Newspaper coverage in English tends to suggest that this is the first time the LDP has really lost power since 1955. Commentators usually do mention its loss in 1993, but add that this was only for a year. This overlooks that the fact that the SDP led a coalition incorporating the LDP from 1994-6, which saw some significant political developments (eg a major settlement of the long-running Minamata Disease litigation). More importantly, the year the LDP was completely out of power generated important legislation ranging from measures promoting transparency in administrative procedures through to strict liability for defective products. It also laid the groundwork for further substantive law reforms in similar areas, such as the Official Information Disclosure Act of 2001 and the Consumer Contracts Act 2000.
Most importantly, the LDP’s fall from power in 1993 made them and the bureaucracy reassess their close relationship. LDP politicians realised that even once back in power, they might lose again. From that perspective, a political process more open to diverse stakeholders – including “opposition” interests – became more attractive. As part of this ongoing rethink, from the late 1990s the “deliberative council” system for law reform certainly became more transparent, and alternative law-making processes developed as well (eg private Members’ Bills).

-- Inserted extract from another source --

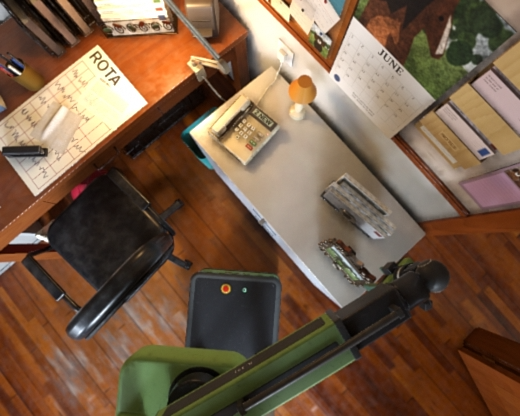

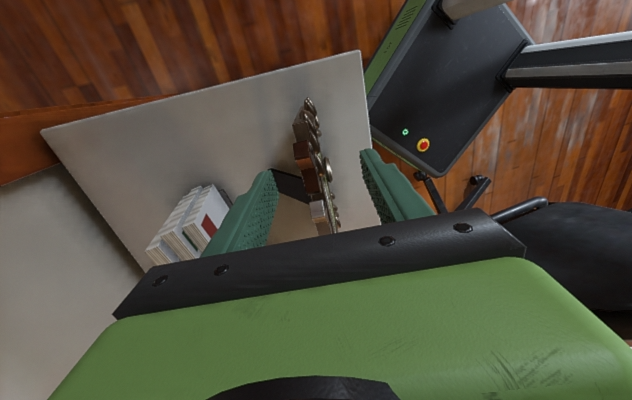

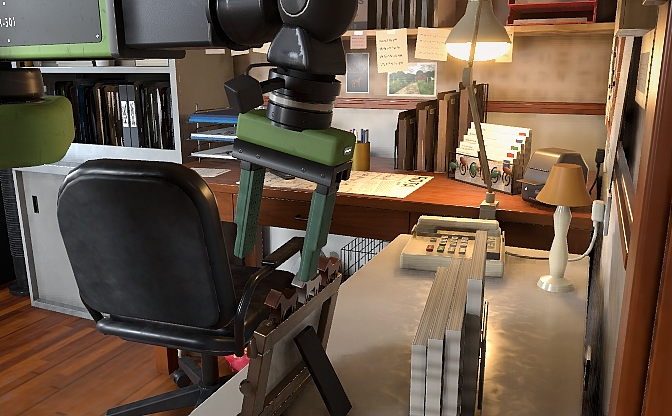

The LDP, prompted also by the Komeito, also began incorporating many centrist policies into its own program – trying to steal the DPJ’s thunder. Such developments provide a partial explanation for the counter-intuitive situation of a conservative coalition pressing ahead with major judicial reforms from 2001,. These covered not just for civil justice (which at least some business interests also wanted), but also criminal justice (including the new quasi-jury system, with its first trial recently concluded in the Tokyo District Court).

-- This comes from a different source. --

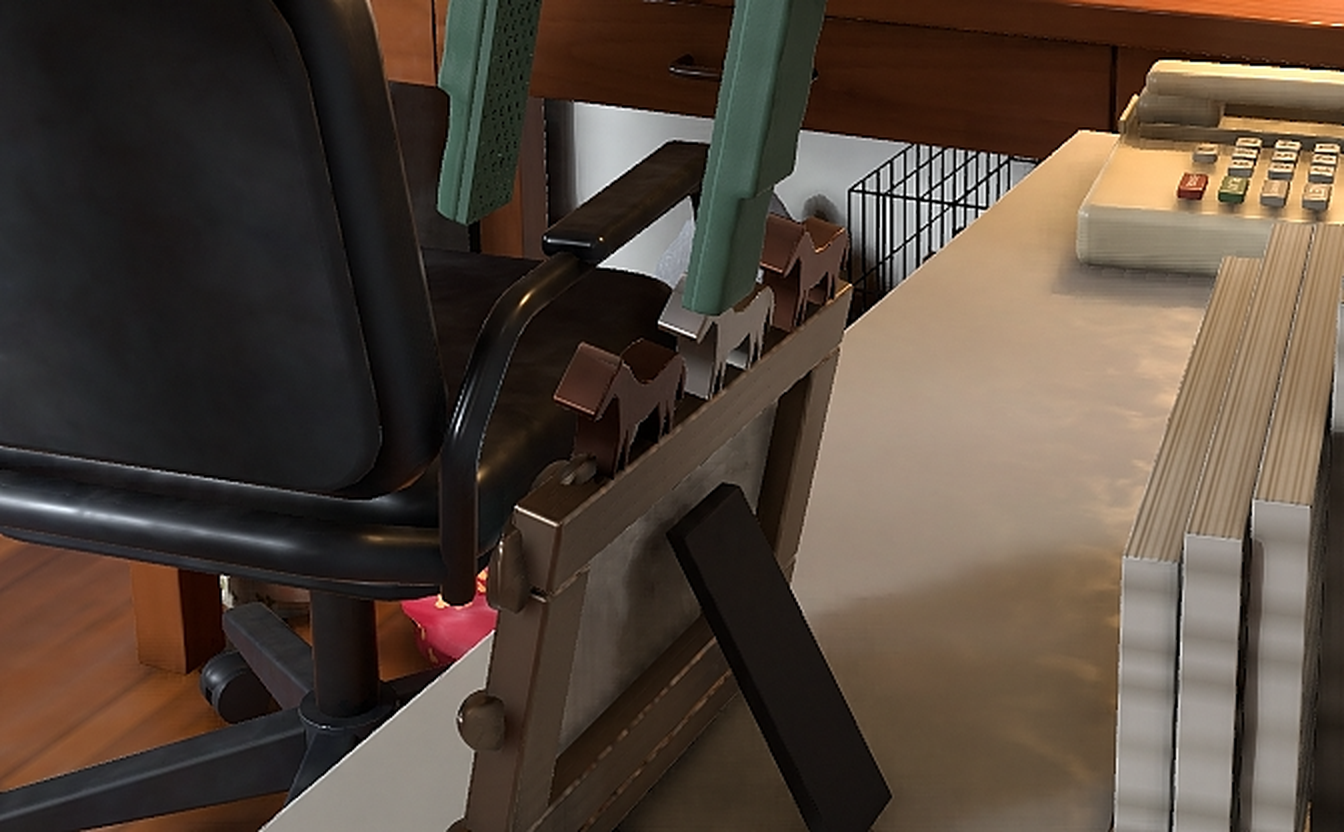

These shifts – accommodating concerns of a wider voter base, in a more porous process serving as a back-up plan in case the LDP lost power again – seemed to be working out quite well, especially as the Japanese economy finally returned to a growth path from 2002-7. But then came the GFC and economic stagnation potentially far worse than during Japan’s ‘lost decade’ of the 1990s, because it was driven by the world-wide collapse of all Japan’s major markets for both exports and investment (including even China). Those who had already suffered from major socio-economic reforms and Japan’s banking crisis in the late 1990s became increasingly concerned about the LDP’s capacity to address these even larger challenges. One such group comprised the burgeoning numbers of “involuntary non-regular workers”, young men and others who no longer had the option of one day joining the elite “lifelong employee” cadre rather than deliberately choosing not to take up that life. (This group was highlighted in the recent lecture on “flexicurity” presented at Sydney Law School by former Todai Law Dean, Emeritus Professor Kazuo Sugeno). Unsurprisingly, despite LDP-led law reform in 2007 aimed at part of this group, the DPJ was able to attract a much higher proportion of younger voters.

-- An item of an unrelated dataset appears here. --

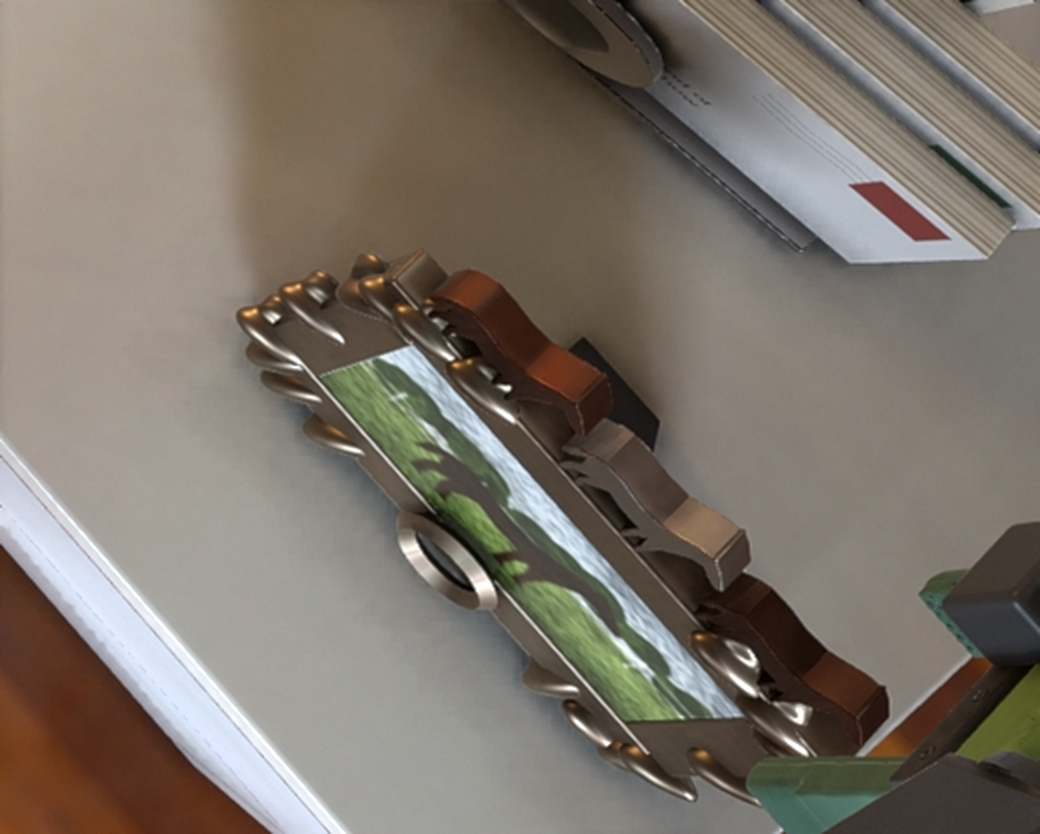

All this means that we may not witness now huge changes in both the style and substance of law reform in Japan. This will not (merely) be because the DPJ government is new and relatively inexperienced, or due to reactionary forces, but also because some significant changes were already afoot. It is interesting, for example, to compare the pre-election manifestos of the LDP and the DPJ (themselves one indication of broader transformations in Japanese politics over the last decade) and other policy statements. On the other hand, it is certainly worth examining the DJP’s manifesto “promises” to get a better idea of the new government’s likely legislative program for the next few years:
The DPJ’s policy summary (not necessarily identical to their manifesto distributed during the election compaign) is still currently only available in Japanese. But it states policies from areas such as:
• Cabinet (eg re the Ainu, now recognized as an indigenous people)
• Children and women (eg work-life balance, or allowing married couples to retain separate surnames)
• Consumers (eg strengthening local government Consumer Lifestyle Centres, dealing with huge volumes of complaints and requests for information)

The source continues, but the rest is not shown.